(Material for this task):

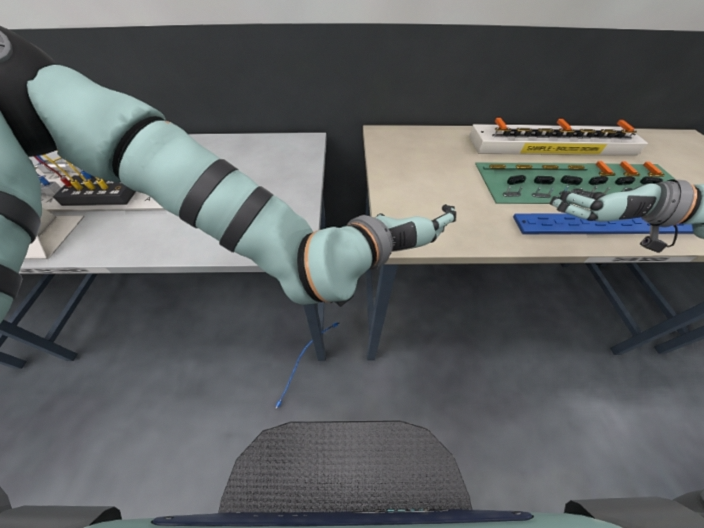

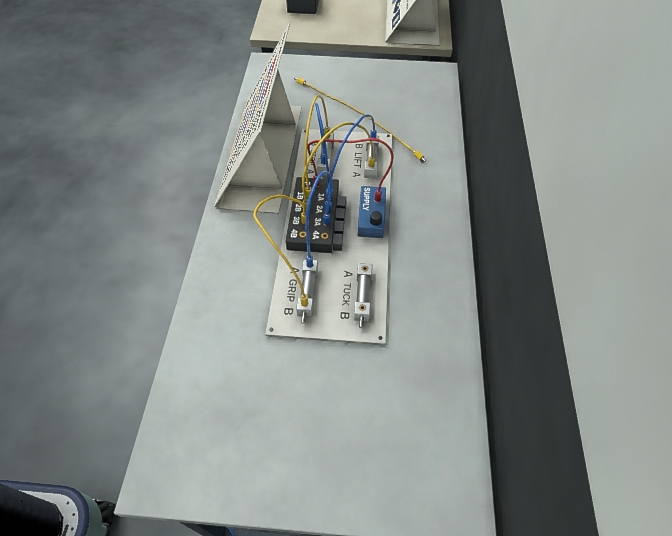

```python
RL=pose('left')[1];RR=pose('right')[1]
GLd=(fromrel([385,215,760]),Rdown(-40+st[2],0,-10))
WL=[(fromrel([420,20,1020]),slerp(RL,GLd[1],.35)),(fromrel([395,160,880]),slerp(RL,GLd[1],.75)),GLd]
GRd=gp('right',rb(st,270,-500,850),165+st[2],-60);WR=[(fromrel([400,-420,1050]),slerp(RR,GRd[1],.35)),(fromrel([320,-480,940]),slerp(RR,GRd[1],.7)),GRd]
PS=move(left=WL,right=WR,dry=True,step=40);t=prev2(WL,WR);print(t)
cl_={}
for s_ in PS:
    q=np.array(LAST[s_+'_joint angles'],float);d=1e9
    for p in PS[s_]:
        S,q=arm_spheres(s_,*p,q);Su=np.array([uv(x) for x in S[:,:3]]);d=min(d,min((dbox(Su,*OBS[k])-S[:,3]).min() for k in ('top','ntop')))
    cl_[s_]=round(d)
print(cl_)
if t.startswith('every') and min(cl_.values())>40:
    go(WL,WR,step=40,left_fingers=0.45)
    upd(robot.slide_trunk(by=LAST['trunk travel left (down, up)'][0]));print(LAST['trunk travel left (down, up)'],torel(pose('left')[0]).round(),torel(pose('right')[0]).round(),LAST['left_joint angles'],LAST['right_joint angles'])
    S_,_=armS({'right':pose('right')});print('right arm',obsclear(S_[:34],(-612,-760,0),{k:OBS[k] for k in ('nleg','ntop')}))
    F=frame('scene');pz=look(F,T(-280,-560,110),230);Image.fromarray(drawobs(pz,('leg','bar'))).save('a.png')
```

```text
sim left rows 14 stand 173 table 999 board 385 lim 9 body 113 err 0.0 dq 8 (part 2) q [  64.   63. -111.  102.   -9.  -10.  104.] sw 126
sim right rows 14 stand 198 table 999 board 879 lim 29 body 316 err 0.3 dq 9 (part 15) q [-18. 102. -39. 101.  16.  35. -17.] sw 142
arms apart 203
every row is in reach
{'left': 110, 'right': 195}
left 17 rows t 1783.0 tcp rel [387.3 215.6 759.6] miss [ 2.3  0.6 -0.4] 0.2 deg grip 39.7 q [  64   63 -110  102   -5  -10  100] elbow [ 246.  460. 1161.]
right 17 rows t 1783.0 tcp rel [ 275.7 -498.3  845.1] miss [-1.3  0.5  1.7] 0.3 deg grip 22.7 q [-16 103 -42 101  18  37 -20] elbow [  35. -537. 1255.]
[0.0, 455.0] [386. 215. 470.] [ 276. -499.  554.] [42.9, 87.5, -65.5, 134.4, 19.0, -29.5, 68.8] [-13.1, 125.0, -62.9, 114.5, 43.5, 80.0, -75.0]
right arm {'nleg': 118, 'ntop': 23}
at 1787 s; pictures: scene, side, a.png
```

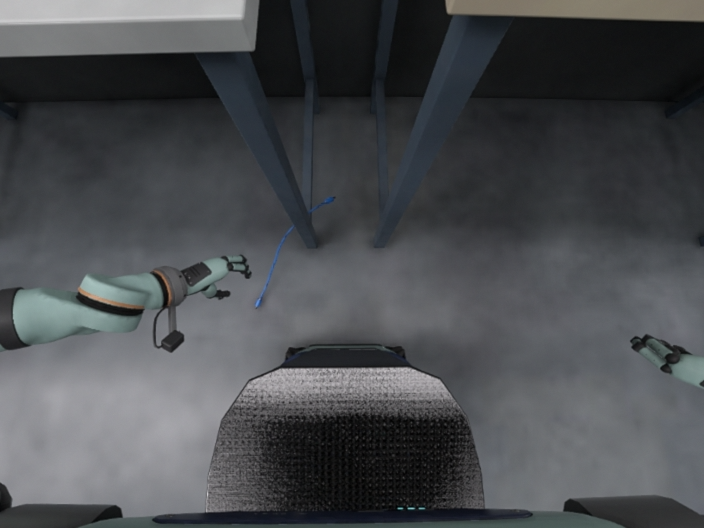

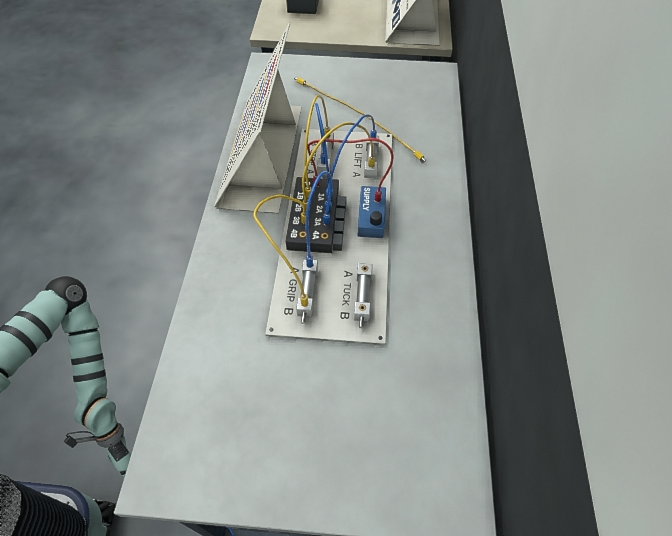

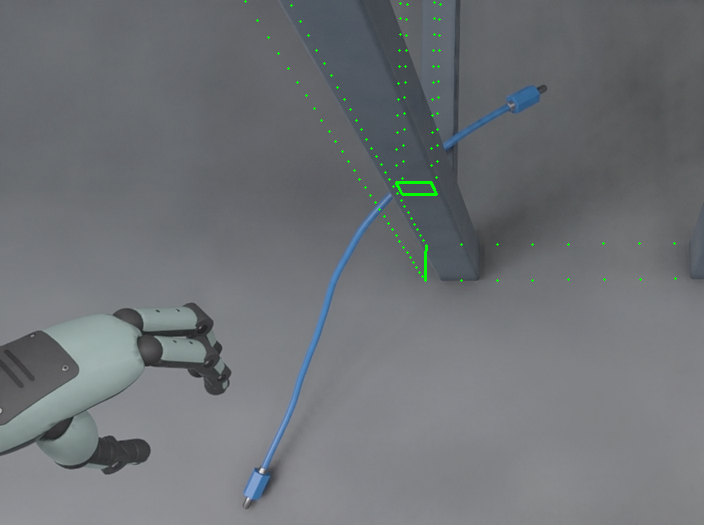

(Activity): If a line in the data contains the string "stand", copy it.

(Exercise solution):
sim left rows 14 stand 173 table 999 board 385 lim 9 body 113 err 0.0 dq 8 (part 2) q [  64.   63. -111.  102.   -9.  -10.  104.] sw 126
sim right rows 14 stand 198 table 999 board 879 lim 29 body 316 err 0.3 dq 9 (part 15) q [-18. 102. -39. 101.  16.  35. -17.] sw 142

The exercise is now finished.